4. Supremacy of the Military
Even when there are widespread domestic problems, the military is given a disproportionate amount of government funding, and the domestic agenda is neglected. Soldiers and military service are glamorized.
5. Rampant Sexism
The governments of fascist nations tend to be almost exclusively male-dominated. Under fascist regimes, traditional gender roles are made more rigid. Divorce, abortion and homosexuality are suppressed and the state is represented as the ultimate guardian of the family institution.
6. Controlled Mass Media
Sometimes to media is directly controlled by the government, but in other cases, the media is indirectly controlled by government regulation, or sympathetic media spokespeople and executives. Censorship, especially in war time, is very common.
7. Obsession with National Security
Fear is used as a motivational tool by the government over the masses.
8. Religion and Government are Intertwined
Governments in fascist nations tend to use the most common religion in the nation as a tool to manipulate public opinion. Religious rhetoric and terminology is common from government leaders, even when the major tenets of the religion are diametrically opposed
to the government’s policies or actions.
9. Corporate Power is Protected
The industrial and business aristocracy of a fascist nation often are the ones who put the government leaders into power, creating a mutually beneficial business/government relationship and power elite.
10. Labor Power is Suppressed
Because the organizing power of labor is the only real threat to a fascist government, labor unions are either eliminated entirely, or are severely suppressed.

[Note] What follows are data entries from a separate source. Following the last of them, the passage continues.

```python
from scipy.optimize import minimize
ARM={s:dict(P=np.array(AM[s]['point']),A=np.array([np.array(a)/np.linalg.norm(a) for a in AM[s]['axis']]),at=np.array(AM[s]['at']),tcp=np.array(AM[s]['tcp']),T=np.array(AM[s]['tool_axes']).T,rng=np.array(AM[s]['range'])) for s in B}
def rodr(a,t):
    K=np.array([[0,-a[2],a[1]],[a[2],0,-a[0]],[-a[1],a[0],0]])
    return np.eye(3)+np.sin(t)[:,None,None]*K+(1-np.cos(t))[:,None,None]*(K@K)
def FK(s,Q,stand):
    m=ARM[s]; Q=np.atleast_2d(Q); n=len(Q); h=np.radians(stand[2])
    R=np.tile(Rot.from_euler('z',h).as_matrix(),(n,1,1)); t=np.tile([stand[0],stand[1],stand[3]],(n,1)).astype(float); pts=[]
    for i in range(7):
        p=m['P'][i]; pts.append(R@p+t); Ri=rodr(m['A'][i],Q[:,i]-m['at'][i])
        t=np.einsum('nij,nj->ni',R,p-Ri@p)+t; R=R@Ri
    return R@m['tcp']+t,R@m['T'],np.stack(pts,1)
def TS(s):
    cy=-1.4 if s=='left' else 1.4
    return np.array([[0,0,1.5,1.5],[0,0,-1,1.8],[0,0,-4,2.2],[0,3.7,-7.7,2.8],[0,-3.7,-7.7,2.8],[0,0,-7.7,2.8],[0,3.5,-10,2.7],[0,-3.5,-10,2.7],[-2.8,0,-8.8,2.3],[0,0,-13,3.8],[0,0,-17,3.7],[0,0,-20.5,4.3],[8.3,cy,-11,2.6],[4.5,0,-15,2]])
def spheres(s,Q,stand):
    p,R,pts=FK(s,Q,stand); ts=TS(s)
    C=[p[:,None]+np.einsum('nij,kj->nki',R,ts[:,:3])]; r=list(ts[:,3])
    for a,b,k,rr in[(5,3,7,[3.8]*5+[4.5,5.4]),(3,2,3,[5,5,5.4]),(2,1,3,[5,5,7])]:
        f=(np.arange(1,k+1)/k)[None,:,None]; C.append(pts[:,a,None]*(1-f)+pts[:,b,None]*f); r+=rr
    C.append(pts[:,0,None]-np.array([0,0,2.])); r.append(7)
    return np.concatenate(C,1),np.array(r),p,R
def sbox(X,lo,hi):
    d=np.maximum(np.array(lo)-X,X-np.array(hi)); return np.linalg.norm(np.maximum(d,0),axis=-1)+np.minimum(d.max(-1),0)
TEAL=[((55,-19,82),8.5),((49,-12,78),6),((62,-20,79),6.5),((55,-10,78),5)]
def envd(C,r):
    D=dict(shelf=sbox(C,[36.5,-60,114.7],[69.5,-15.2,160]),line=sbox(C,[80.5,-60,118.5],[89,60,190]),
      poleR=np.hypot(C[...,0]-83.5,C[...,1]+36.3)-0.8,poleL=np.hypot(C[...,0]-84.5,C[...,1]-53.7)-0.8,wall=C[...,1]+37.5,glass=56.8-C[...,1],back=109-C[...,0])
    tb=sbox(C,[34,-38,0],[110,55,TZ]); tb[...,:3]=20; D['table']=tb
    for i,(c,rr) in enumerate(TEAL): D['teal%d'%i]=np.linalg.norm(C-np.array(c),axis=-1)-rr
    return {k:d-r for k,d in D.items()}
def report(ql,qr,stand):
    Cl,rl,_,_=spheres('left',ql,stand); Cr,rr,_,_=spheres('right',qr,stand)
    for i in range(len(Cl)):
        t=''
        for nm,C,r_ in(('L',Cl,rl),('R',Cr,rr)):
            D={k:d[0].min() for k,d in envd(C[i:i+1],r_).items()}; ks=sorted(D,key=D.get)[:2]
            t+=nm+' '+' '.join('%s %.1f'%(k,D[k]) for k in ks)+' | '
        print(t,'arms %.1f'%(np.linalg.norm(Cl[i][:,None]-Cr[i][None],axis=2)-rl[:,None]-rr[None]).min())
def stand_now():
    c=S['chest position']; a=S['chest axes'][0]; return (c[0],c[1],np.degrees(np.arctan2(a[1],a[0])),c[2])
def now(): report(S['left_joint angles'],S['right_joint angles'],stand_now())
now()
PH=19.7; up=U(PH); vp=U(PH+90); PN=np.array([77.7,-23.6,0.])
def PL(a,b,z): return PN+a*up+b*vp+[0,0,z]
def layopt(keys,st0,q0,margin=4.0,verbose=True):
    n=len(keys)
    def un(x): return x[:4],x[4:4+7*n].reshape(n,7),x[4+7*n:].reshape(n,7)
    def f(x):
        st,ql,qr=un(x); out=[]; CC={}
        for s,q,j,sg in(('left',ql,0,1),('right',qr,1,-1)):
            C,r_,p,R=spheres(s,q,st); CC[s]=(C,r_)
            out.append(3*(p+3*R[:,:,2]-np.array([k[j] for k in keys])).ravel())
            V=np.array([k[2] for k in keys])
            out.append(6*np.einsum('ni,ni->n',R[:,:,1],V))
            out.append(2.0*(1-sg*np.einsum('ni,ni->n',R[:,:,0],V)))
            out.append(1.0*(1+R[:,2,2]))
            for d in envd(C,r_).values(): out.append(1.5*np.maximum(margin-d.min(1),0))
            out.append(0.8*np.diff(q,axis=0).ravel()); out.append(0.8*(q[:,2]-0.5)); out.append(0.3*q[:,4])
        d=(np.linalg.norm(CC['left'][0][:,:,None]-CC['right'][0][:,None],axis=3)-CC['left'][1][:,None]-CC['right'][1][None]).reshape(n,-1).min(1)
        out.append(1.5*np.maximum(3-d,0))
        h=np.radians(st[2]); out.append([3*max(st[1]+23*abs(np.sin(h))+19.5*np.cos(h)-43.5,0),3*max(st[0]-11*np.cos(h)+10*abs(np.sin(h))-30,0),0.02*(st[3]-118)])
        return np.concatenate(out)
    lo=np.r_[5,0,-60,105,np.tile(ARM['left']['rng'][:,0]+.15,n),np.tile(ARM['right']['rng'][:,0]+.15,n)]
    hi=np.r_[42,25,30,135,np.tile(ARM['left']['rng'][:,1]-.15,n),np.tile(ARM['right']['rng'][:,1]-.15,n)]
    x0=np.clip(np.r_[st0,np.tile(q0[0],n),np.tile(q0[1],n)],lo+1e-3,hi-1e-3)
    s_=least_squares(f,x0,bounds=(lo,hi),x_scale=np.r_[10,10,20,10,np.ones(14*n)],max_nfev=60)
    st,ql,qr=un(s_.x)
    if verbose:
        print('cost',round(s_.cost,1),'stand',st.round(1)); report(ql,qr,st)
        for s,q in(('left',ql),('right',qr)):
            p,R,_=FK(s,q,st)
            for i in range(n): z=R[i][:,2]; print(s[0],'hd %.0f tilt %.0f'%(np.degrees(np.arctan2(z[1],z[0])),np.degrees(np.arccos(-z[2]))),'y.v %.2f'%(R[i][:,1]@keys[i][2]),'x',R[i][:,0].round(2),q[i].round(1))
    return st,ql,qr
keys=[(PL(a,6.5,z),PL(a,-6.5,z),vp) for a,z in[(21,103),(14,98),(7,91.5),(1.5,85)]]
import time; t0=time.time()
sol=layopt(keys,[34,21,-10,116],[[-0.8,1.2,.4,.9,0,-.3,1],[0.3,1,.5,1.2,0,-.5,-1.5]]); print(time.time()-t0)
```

11. Disdain for Intellectuals and the Arts
Fascist nations tend to promote and tolerate open hostility to higher education, and academia. It is not uncommon for professors and other academics to be censored or even arrested. Free expression in the arts and letters is openly attacked.
12. Obsession with Crime and Punishment
Under fascist regimes, the police are given almost limitless power to enforce laws. The people are often willing to overlook police abuses and even forego civil liberties in the name of patriotism. There is often a national police force with virtually unlimited power in fascist nations.
13. Rampant Cronyism and Corruption
Fascist regimes almost always are governed by groups of friends and associates who appoint each other to government positions and use governmental power and authority to protect their friends from accountability. It is not uncommon in fascist regimes for national resources and even treasures to be appropriated or even outright stolen by government leaders.
14. Fraudulent Elections
Sometimes elections in fascist nations are a complete sham. Other times elections are manipulated by smear campaigns against or even assassination of opposition candidates, use of legislation to control voting numbers or political district boundaries, and manipulation of the media. Fascist nations also typically use their judiciaries to manipulate or control elections.